Suppose I have a mapped class User , mapped to a tables of the same name, and a column "age" for his age. I'm now interested in the following problem:

In the course of my application, there emerge two queries:

q1 = session.query(User).filter(lots of conditions)
q2 = session.query(User).filter(lots of other conditions)

I now want to "join" q2 onto q1 upon the condition that they have the same age. But I have no idea of how this might work.

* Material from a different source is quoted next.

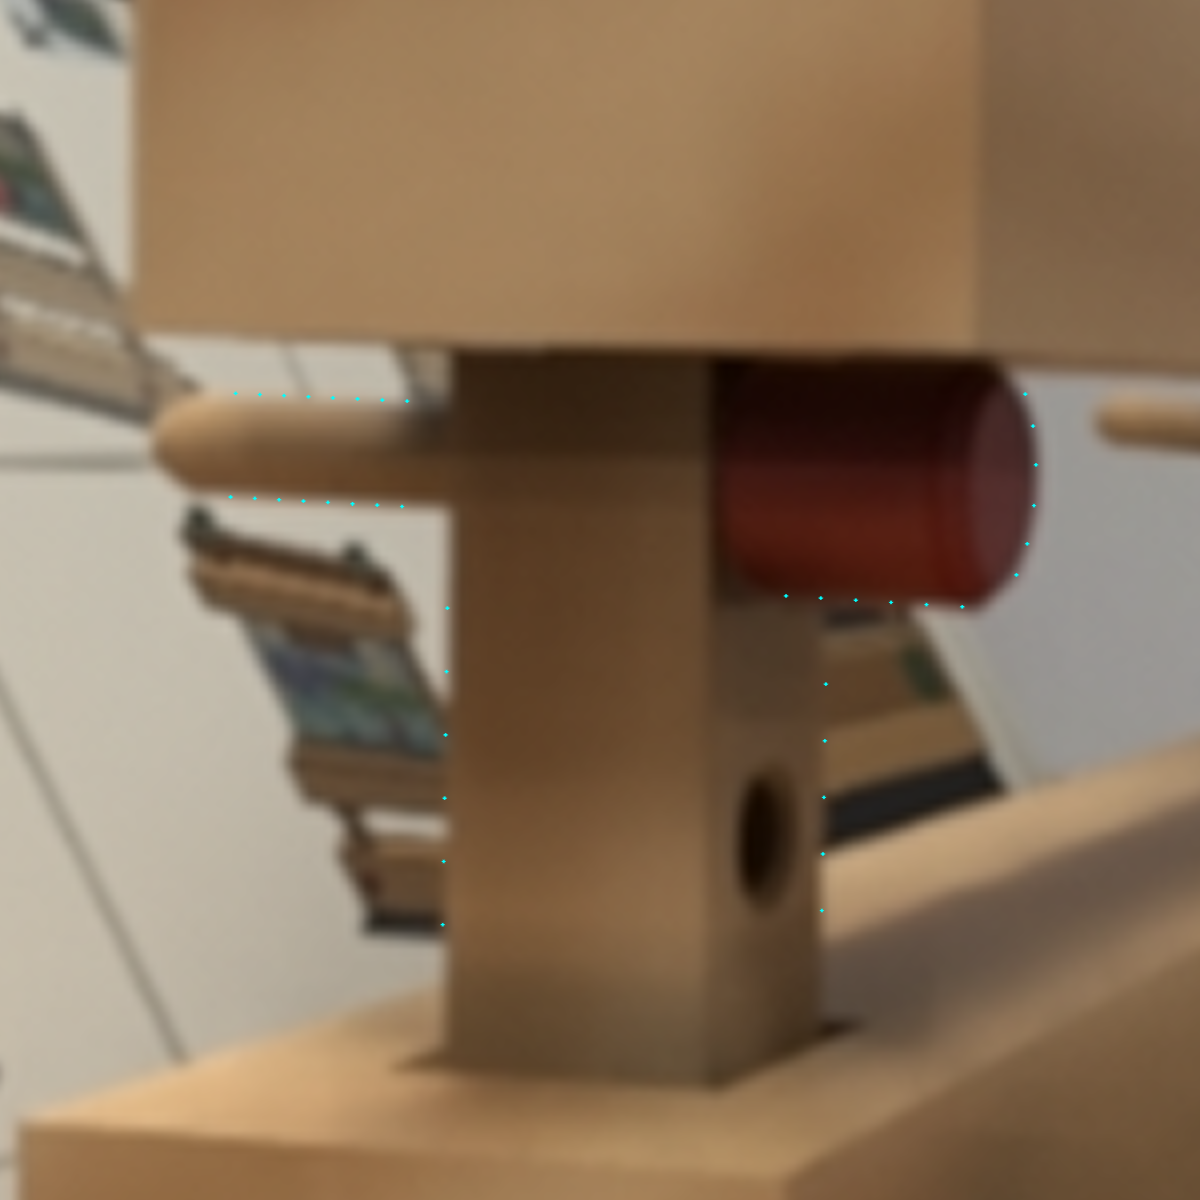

I tried the following without success:

q1.join(q2.subquery(), q1.age==q2.age) # the query doesn't hold the columns of the queried class
q1.join(Age).join(q2.subquery()) # Works only if age is a relationship with mapped class Age

My closest calls were something like this:

a1 = aliased(User)
a2 = aliased(User)
q1 = session.query(a1)
q2 = session.query(a2)
s = q2.subquery()
q1.join(s, a1.age==a2.age).all()
>>> sqlalchemy.exc.OperationalError: (OperationalError) no such column: user_2.age 'SELECT user_1.id AS user_1_id, user_1.name AS user_1_name, user_1.age AS user_1_age \nFROM user AS user_1 JOIN (SELECT user_2.id AS id, user_2.name AS name, user_2.age AS age \nFROM user AS user_2) AS anon_1 ON user_1.age = user_2.age' ()

Any ideas about how to make this run?

Answer 1

After fiddling around and reading answers to questions about subqueries, I managed to find a solution. Instead of the last, offending line, put:

q1.join(s, a1.age==s.columns.age).all()

That way, the on-clause becomes ON user_1.age = anon_1.age , which is what we want.